I think the free market response is that another vet with fair prices will show up, but A) that's a waste of everyones time and very inefficient and B) a real grass roots business takes time and passion, somebody to start it, buy in from the community etc.
That work had already been done. To throw it all away for VC or PE to squeeze the life out of it and by extension the community, that's just sad, and a net negative for society. I don't really care about who to blame, the PE or the business owner who sold, the process is destructive.
The business owner is in a job that takes a huge amount of their life, with a suicide rate four times higher than average.
People accuse veterinarians of being in it for the money, the same day another owner decides to euthanize their dog because they don't want it anymore. While an angry owner on social media is rallying pitchforks over something that the vet can't even respond to due to privacy standards.
I have no sympathy for PE that's wandering around our lives, destroying the actual purpose of businesses to extract profit from everyone they can.

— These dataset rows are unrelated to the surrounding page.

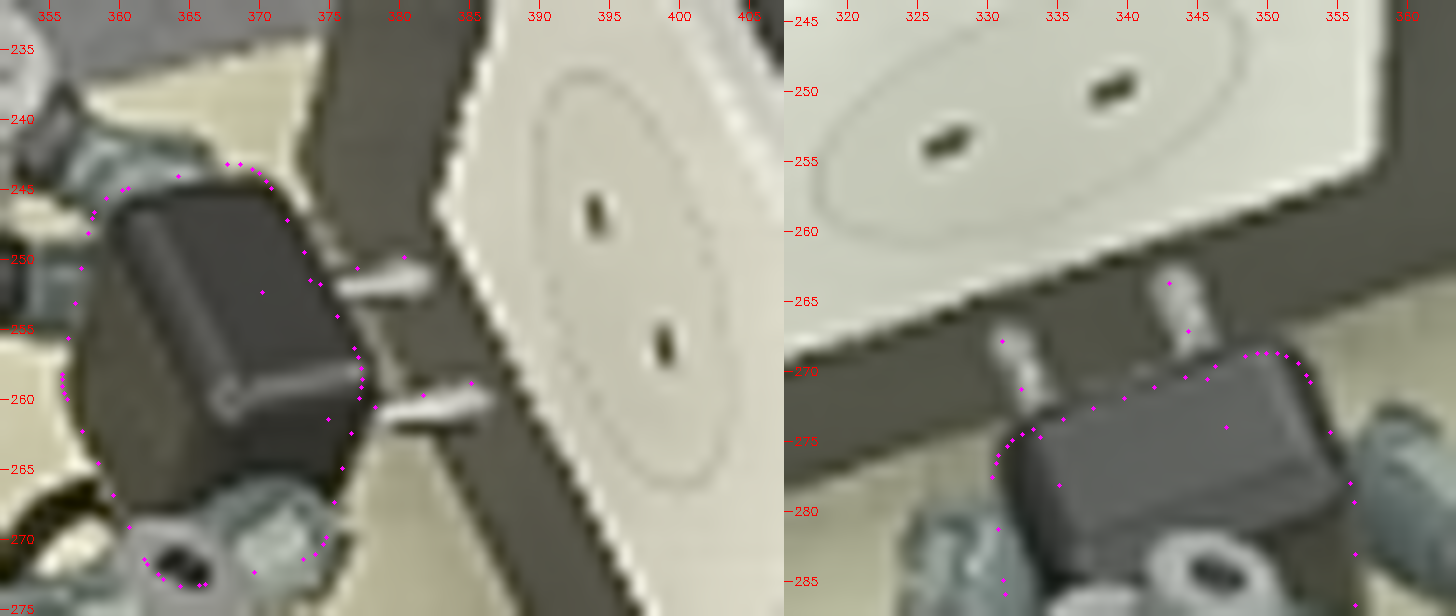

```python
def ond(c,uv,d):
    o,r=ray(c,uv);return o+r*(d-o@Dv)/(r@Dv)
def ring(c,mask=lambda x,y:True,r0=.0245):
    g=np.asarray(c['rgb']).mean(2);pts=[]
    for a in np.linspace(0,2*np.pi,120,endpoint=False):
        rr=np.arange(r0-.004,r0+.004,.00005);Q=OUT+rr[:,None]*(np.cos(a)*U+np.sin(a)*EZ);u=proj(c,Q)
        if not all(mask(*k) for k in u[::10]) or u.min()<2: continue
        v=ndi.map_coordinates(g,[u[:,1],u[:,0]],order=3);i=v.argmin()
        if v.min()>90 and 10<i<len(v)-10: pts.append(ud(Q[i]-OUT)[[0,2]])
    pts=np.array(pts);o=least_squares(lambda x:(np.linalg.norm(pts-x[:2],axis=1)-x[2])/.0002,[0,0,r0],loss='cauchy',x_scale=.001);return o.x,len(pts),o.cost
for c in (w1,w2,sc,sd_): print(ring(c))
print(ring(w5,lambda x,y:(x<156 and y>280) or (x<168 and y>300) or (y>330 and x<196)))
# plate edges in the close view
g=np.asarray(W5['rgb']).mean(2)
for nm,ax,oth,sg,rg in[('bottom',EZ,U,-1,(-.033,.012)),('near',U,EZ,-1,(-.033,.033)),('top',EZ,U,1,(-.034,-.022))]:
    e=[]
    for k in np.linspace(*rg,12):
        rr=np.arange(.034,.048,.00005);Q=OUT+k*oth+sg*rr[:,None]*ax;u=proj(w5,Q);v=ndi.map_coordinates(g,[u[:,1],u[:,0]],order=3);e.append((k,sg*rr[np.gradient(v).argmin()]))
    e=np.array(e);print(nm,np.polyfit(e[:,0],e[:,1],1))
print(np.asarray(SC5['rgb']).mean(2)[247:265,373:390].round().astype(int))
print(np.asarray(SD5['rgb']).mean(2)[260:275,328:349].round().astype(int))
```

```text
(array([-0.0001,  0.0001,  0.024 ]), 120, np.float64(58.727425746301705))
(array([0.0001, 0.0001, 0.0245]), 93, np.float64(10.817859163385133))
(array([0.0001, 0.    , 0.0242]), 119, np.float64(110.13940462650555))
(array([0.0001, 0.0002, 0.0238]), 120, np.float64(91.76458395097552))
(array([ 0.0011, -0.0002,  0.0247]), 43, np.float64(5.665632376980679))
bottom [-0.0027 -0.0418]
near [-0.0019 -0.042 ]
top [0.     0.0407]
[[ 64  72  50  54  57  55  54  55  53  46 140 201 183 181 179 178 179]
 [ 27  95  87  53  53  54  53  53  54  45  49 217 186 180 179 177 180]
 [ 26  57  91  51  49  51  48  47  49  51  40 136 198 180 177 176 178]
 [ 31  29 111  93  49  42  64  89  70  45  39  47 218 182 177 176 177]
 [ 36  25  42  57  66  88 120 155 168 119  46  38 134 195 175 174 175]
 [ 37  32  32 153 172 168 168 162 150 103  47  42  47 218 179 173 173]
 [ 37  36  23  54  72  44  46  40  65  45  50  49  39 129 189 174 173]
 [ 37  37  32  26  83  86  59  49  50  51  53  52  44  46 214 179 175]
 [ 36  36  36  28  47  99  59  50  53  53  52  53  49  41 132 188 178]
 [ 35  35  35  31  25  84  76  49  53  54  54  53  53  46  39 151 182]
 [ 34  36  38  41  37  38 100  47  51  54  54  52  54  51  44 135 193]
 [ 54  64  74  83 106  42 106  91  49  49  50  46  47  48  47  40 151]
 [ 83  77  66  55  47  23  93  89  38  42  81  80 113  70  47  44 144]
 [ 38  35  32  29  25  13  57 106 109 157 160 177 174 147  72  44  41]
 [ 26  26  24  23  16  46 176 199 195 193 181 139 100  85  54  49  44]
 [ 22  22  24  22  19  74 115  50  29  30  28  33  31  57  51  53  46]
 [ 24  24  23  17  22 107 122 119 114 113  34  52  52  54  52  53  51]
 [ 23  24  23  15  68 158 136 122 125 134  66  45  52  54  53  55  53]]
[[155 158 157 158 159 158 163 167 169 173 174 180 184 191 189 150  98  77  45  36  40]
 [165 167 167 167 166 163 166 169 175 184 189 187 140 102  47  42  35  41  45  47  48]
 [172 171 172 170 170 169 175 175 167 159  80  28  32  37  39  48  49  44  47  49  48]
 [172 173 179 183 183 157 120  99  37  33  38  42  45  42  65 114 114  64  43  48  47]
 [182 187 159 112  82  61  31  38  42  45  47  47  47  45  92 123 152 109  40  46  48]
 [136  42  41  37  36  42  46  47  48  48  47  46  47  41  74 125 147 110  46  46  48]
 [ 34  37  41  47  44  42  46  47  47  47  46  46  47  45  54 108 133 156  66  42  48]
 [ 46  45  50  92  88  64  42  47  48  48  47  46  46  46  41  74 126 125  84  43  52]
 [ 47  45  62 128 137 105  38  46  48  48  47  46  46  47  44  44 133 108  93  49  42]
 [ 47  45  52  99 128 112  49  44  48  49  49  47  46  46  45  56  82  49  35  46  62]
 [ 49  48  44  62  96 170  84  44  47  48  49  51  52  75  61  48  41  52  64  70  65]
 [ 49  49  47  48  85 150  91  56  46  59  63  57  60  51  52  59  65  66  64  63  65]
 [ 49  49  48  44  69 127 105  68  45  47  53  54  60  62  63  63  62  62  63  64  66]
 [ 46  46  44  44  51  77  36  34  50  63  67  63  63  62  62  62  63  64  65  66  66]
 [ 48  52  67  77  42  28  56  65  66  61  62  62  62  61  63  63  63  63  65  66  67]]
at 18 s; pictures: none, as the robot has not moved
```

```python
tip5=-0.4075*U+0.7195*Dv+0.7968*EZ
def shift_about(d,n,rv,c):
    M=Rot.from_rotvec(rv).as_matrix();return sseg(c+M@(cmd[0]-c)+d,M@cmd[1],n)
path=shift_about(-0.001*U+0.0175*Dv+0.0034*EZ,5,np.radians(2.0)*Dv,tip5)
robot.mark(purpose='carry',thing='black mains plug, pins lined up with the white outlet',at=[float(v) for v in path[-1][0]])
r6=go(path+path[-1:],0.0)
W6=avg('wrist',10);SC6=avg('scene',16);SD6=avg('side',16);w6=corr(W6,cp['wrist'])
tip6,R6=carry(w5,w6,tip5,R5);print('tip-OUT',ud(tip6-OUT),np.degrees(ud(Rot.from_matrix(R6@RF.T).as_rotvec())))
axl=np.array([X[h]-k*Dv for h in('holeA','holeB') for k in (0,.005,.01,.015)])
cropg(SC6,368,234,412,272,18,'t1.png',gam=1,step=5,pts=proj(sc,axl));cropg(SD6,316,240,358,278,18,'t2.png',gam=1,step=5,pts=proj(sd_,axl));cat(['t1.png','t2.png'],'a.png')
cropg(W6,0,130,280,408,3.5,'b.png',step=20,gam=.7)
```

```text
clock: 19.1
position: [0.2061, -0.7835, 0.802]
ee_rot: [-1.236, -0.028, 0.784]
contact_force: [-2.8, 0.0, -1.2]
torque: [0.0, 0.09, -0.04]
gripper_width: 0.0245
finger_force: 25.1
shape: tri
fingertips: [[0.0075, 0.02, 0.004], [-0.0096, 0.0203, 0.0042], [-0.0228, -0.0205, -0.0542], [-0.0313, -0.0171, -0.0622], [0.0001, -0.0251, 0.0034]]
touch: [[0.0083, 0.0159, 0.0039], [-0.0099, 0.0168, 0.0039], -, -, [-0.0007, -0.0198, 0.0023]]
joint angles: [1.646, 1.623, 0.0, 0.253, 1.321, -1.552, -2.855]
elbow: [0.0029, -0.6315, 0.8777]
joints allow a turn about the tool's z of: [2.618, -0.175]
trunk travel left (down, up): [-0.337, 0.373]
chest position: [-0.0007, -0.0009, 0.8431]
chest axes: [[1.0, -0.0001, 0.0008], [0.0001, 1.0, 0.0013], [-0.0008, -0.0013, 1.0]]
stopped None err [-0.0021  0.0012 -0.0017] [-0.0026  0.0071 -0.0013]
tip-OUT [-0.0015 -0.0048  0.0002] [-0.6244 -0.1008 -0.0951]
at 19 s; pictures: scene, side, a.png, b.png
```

Waste and inefficiency is real. As unpalatable as it is, cleaning up the mess of decay often requires brutal methods. That begs the question, is waste and inefficiency socially undesirable? Maybe not. Maybe not on certain scales or in isolation. But waste compounds.
A certain amount of inefficiency or slack is necessary buffer in any system to reduce brittleness. When a problem occurs, a system that is running with 50% slack can recover more easily than a system with 5% slack.
See Germany's rail network, where almost every time-slot is occupied by a train, and then one train is delayed, and the system collapses with nobody getting to their destination on time for the rest of the day, until the overnight buffer.
In queuing problems, queue length (which means latency) is inversely proportional to slack time. If a network link is running a 90% capacity, on average there are 10 packets queued up and a packet that arrives will have to wait for 10 packet transmission times. At 99%, 100. At 99.99%, 10000. And if you try to use exactly 100% of your network link, the expected queue length is infinity, and the expected latency is infinity, which will not occur in practice because sometimes it will exceed available memory and packets will be dropped, even though utilization never exceeded 99.9999...%.
That work had already been done. To throw it all away for VC or PE to squeeze the life out of it and by extension the community, that's just sad, and a net negative for society. I don't really care about who to blame, the PE or the business owner who sold, the process is destructive.